The animals are here.

August 21st, 2006 (04:09 am)

He stayed awake until I came home.

Maggie...she's THE DOG, Maggie is rubbing against me...
She knows.

Smelling my shoes on the floor, as I drag things I don't want them to touch...
into "MY ROOM".
Tucking things away like a jealous child.

She knows.

She is snuffling around me, carefully.

She knows I am not happy, that I am afraid.



Circling and circling.

This home is so new to her.

She bows her head and approaches me as I type....

I sdafefklfgjlgghsklht *HAHAHA* she's on me and licking me.......
I pet her.
I'm already itching.

Her face is profound.
She sighs and puts it down on the floor and looks at me.
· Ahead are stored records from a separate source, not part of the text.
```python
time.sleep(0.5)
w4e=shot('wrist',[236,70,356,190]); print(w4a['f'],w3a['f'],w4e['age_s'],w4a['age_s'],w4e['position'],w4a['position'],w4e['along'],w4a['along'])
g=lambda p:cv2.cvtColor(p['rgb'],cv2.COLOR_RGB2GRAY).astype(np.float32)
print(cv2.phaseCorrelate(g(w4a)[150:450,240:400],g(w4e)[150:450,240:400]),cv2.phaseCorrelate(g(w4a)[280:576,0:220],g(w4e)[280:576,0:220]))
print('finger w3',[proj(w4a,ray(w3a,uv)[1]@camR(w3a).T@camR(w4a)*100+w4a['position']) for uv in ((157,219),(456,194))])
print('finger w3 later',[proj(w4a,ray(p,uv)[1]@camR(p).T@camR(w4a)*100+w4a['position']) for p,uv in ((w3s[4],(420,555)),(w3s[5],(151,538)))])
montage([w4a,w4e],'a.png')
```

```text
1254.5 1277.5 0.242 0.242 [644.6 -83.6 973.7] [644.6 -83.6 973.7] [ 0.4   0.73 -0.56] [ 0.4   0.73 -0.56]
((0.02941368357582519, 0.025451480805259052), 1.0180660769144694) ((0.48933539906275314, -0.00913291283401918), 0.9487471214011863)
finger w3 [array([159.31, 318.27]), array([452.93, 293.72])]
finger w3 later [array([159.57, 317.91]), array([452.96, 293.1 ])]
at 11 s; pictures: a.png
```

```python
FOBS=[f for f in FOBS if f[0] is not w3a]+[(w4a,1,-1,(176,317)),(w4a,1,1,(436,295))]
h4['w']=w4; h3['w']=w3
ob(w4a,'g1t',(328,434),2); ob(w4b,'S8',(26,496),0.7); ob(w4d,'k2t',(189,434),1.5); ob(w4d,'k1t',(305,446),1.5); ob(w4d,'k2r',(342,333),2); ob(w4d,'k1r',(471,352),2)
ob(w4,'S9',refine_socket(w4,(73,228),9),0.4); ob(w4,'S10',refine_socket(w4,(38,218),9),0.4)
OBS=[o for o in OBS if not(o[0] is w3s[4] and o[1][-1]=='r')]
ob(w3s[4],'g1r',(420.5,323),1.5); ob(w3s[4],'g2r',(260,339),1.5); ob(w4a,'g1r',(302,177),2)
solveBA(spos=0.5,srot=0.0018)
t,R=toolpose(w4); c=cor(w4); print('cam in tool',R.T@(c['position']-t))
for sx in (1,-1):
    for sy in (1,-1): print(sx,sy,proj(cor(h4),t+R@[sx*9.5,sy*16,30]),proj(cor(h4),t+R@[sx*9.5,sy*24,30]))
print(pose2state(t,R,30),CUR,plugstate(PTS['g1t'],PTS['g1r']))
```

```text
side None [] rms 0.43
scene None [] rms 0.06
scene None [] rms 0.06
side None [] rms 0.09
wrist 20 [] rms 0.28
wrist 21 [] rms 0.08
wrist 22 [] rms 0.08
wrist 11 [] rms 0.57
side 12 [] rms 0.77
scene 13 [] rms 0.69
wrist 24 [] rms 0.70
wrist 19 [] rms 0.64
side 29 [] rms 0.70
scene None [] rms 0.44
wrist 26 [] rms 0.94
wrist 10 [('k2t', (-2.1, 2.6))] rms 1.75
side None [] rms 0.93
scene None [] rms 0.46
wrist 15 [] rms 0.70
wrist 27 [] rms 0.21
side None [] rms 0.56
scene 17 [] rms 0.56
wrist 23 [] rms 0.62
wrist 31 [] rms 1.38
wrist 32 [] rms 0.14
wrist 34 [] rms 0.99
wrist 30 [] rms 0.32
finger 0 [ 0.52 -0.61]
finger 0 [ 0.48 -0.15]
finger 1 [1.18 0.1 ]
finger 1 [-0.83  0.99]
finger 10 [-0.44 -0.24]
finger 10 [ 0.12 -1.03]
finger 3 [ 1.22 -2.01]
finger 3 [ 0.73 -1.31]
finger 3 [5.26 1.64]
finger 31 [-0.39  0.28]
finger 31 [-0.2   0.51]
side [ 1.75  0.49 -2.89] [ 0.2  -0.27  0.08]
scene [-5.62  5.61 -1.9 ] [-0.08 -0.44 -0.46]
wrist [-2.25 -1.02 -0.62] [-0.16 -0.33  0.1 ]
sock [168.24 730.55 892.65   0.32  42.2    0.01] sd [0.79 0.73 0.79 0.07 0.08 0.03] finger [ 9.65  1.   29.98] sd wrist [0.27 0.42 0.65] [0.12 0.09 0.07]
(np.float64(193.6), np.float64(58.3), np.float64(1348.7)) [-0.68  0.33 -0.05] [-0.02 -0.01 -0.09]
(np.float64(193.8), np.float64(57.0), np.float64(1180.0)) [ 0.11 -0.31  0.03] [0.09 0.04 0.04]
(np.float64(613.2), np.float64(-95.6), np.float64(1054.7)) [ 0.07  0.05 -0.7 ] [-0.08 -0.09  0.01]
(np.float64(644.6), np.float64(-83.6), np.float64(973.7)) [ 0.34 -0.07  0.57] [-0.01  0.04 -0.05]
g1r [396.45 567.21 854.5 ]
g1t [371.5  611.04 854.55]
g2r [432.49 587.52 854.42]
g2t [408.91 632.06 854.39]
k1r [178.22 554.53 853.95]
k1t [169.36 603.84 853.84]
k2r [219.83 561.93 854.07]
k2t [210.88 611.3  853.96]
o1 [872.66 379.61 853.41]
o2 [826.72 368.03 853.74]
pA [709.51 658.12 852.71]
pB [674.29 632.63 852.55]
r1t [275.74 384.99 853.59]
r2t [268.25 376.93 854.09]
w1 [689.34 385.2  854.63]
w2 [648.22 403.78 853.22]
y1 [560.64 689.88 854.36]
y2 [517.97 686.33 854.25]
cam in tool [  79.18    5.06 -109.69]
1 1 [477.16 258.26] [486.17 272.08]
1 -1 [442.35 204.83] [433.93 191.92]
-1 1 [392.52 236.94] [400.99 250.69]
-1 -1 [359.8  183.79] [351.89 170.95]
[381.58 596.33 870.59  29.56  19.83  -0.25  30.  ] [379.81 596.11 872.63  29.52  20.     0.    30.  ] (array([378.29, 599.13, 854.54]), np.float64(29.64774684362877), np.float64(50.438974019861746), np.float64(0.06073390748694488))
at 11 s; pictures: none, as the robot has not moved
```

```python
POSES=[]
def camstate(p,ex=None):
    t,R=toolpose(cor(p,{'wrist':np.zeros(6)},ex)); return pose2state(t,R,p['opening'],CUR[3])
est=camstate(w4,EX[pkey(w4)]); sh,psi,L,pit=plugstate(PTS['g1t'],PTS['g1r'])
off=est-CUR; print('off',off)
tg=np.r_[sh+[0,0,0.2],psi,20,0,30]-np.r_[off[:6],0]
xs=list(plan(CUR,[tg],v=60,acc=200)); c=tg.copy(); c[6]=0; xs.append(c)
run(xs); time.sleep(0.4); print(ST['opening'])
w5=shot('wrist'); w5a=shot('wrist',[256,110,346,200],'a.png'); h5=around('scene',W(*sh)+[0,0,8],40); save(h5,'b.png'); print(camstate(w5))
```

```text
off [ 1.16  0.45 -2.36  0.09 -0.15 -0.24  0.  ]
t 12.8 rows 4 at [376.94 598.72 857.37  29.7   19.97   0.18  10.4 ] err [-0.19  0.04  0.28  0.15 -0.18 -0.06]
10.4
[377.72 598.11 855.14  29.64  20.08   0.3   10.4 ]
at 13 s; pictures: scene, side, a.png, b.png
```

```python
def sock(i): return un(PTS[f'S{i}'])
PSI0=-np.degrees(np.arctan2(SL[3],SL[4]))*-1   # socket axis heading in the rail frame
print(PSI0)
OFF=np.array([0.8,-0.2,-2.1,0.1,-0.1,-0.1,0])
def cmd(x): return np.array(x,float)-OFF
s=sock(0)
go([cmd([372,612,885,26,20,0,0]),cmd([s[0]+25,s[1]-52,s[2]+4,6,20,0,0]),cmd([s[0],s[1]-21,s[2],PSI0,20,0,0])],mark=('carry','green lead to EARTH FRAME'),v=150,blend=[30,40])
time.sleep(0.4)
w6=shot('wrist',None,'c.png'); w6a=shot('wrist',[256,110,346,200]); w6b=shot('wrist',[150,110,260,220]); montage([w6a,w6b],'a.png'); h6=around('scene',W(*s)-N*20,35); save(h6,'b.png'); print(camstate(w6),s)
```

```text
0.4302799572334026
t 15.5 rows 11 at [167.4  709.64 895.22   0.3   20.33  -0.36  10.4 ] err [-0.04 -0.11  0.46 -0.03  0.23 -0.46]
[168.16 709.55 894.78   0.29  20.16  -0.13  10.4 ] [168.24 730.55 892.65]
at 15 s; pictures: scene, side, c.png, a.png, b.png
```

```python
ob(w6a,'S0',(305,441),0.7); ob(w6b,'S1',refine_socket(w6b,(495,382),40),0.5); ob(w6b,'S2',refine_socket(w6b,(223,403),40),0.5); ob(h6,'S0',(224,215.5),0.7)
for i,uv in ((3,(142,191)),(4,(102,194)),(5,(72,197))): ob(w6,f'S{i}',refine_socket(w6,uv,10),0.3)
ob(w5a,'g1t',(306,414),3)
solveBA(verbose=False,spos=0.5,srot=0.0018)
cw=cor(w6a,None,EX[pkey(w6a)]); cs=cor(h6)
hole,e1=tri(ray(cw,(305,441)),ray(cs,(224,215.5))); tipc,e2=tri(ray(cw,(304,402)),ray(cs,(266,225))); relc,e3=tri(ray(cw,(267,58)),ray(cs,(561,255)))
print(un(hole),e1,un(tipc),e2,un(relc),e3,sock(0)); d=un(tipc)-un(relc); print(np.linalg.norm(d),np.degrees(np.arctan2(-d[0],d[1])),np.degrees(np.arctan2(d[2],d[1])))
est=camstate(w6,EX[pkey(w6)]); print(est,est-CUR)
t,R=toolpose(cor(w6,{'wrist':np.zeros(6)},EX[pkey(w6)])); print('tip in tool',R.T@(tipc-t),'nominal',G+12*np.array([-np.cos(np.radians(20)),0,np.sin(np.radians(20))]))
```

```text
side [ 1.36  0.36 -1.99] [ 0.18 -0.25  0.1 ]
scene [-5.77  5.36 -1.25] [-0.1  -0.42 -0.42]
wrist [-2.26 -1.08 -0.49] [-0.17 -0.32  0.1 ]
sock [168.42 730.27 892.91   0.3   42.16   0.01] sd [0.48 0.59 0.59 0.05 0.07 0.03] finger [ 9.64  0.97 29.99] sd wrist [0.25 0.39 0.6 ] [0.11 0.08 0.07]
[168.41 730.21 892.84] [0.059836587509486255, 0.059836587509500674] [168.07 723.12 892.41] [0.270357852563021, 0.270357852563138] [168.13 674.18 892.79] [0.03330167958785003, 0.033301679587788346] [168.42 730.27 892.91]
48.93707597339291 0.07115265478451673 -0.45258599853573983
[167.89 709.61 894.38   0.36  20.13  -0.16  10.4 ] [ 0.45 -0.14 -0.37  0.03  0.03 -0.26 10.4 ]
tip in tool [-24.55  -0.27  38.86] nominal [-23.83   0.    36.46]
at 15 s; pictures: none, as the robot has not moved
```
I don't know, Maggie, I don't know.
You lay so elegantly on my floor, watching me with one eye open.

You know.
You know and you
sigh.

My face is swelling from her licks.........
I am ashamed I cannot touch her.

This is her new house too.
*pops two pink pills into her own mouth*
She keeps looking at me, she wants to go outside?

Can I let her outside???
She's a jumper.

She isn't looking at me anymore...
she is looking out the back door.

I want to let her out.
I can't.
She'll jump, she'll leave.
She'll look for the place more familiar.

HER tree house.

She looks so sad.
Her tail curled under her.

She lost her friend tonight, Drew's dog.
She is lonely and feels lost.

Nothing here smells familiar.

It is hard to call it Home.

My head is filling with snot and my lip is swelling where she licked me.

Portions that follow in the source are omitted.